A tale of two smartphone apps

This post was written on May 10th 2020.

This month's T-SQL Tuesday is hosted by Glenn Berry (b|t). Glenn's invitation was “to write about what you have been doing as a response to COVID-19”, and it feels like my answer should be this: not much. I've stayed home; I've reduced our grocery shopping to once every 7-10 days; I've kept 2m (6ft) away from people outside the house, while maintaining closer virtual contact with family and friends.

As the situation developed in the UK we put cards with our contact details in our neighbours' letterboxes, in case they needed anything (they haven't). I signed up as an NHS Volunteer Responder, which has required me to do… absolutely nothing. In this post I look at the volunteer scheme's GoodSAM smartphone app to see if that could explain why, then talk about an app intended to support COVID-19 contact tracing.

I'm ready!... and waiting.

The NHS Volunteer Responder programme was launched on March 24th 2020 by UK Health Secretary Matt Hancock. The intention of recruiting volunteers was to reduce pressure on the National Health Service (NHS) by delegating “simple but vital tasks”. These could be delivering medicines to patients unable to leave their homes, doing their shopping, or just giving them a phone call to reduce their social isolation.

I was among 750 000 people to sign up and download the GoodSAM smartphone app in the five days following the launch. In the app (screenshot on the right), users declare themselves “on duty” in order to receive notifications of allocated tasks. At the time of writing I've received precisely zero notifications, despite (by the app's calculation) 127 hours on duty. So what's going wrong?

At this year's virtual GitHub Satellite conference I watched a panel session on the subject of Open source for good – COVID-19 pandemic responses (3h55m in if you want to check it out). One of the panellists, Linda Raftree (b|t) described three questions we should be asking ourselves when bringing technology to bear in a crisis:

  1. Does it solve a real problem? Have we understood the problem? Is it a problem that technology can solve? Is the technology appropriate?
  2. Does it link to the wider ecosystem? Not just the question of technical interoperability, but how does the technology sit within the health, social, economic and legal contexts? Does it build on what already exists?
  3. Is there potential for harm? Other than us, who's bearing the risk? What are the longer-term implications of a short-term fix?

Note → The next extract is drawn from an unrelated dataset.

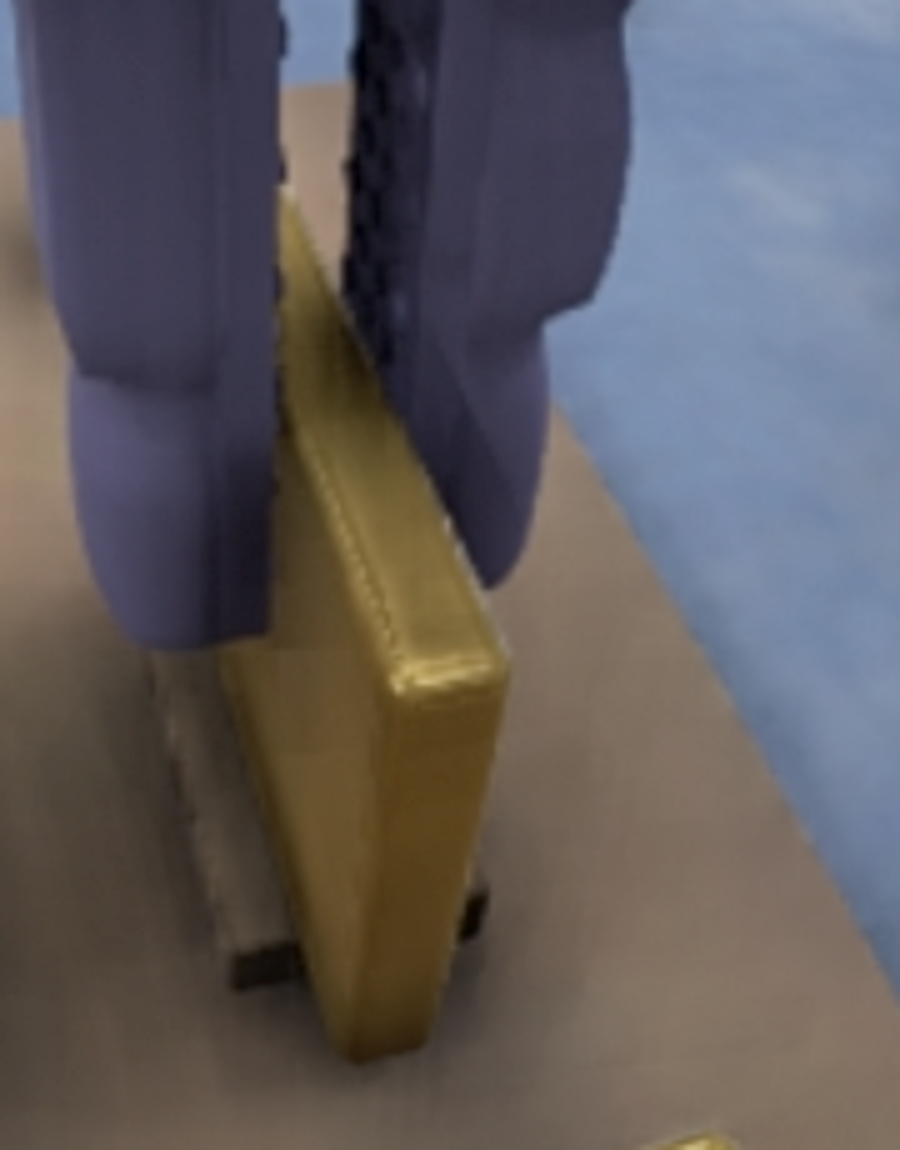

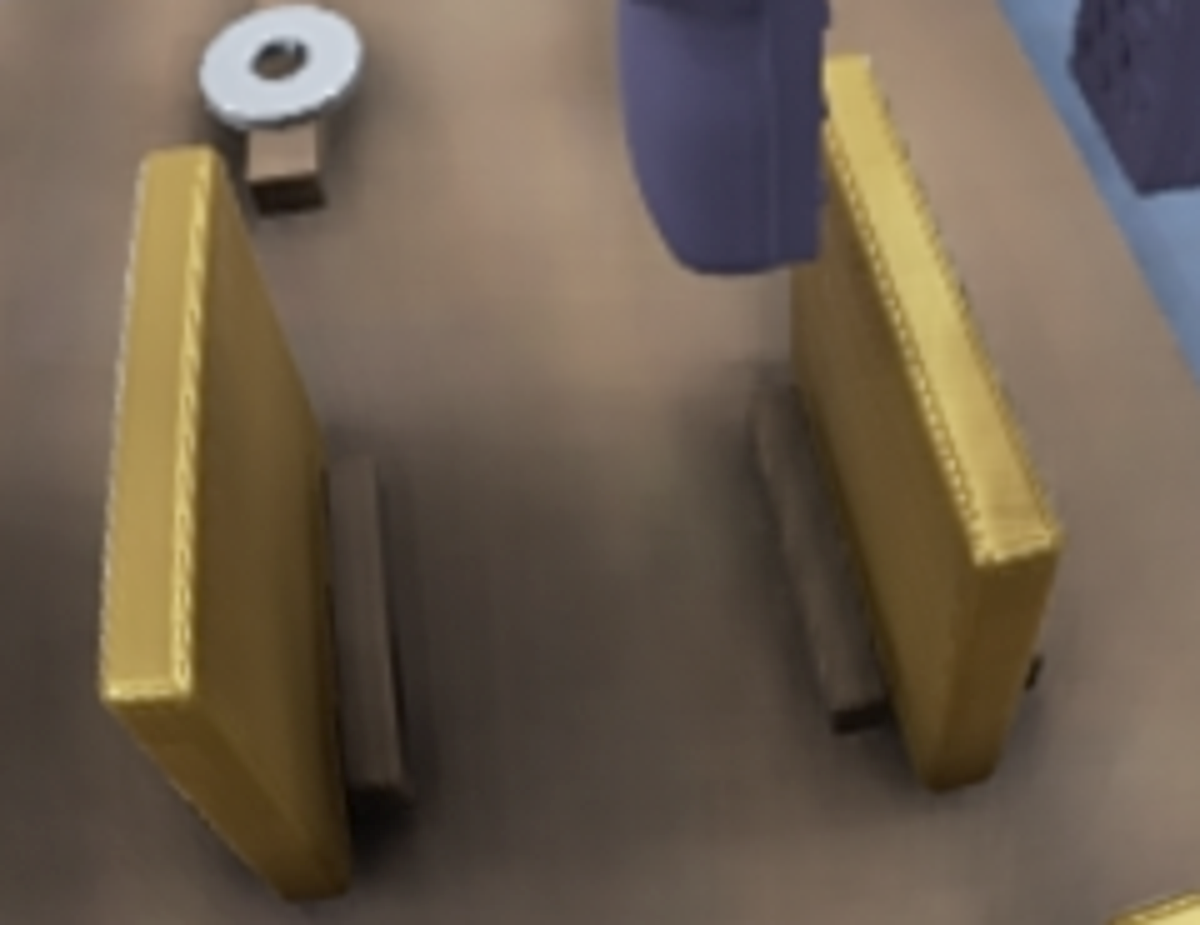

This got me reflecting on the use of GoodSAM to manage NHS Volunteer Responders.

The GoodSAM app predates COVID by five years. Its original purpose was to notify off-duty healthcare professionals of nearby cardiac arrests, to improve survival by getting clinicians to patients even before emergency services arrive. The idea of “crowdsourced resuscitation” was rolled out to crowdsource NHS Responder Volunteers. So…

While the choice of app makes good use of an existing resource, my answers suggest it may not be the best fit for this scenario – and perhaps that contributes to my experience and that of other volunteers.

Another piece of COVID-related smartphone software making regular appearances in UK news is the proposed NHS COVID-19 app, currently in development by NHSX (the technology arm of the NHS). Contact tracing is expected to become an important part of slowing the spread of COVID as movement restrictions are eased, and the new app is intended to automate much of the process. Those questions again:

  • Does it solve a real problem? The problem is real enough, but the app can't solve it on its own. Bluetooth proximity sensing can be error-prone, and smartphones are an imperfect proxy for human contact detection – my phone might be “near” my neighbour's, even though there's a wall between us. On April 23rd the UK government announced its intention to recruit 18 000 “contact tracing agents” to work alongside the app.
  • Does it link to the wider ecosystem? The app has been criticised for a centralised model that is less protective of users' privacy than an alternative developed by Apple and Google, and which may not be legal. Latest reports at the time of writing suggest that the UK government could be considering a change of approach.
  • Is there potential for harm? The question of legality alone suggests potential for harm, indeed numerous UK academics have expressed concern that contact tracing apps create disturbing precedents for state surveillance and risk mission creep.

In this case too it seems that these questions have yet to be answered fully.

As technologists we're fascinated by solving engineering problems, but sometimes we're less good at working out how – or if – a human problem can be mitigated with a technological solution. When you have a hammer (or in this case a smartphone app), suddenly everything looks like a nail.

The thing I love about these simple questions is that they seem to have no easy answers – so they're probably great questions! I'll be posing them to myself a lot more in the future.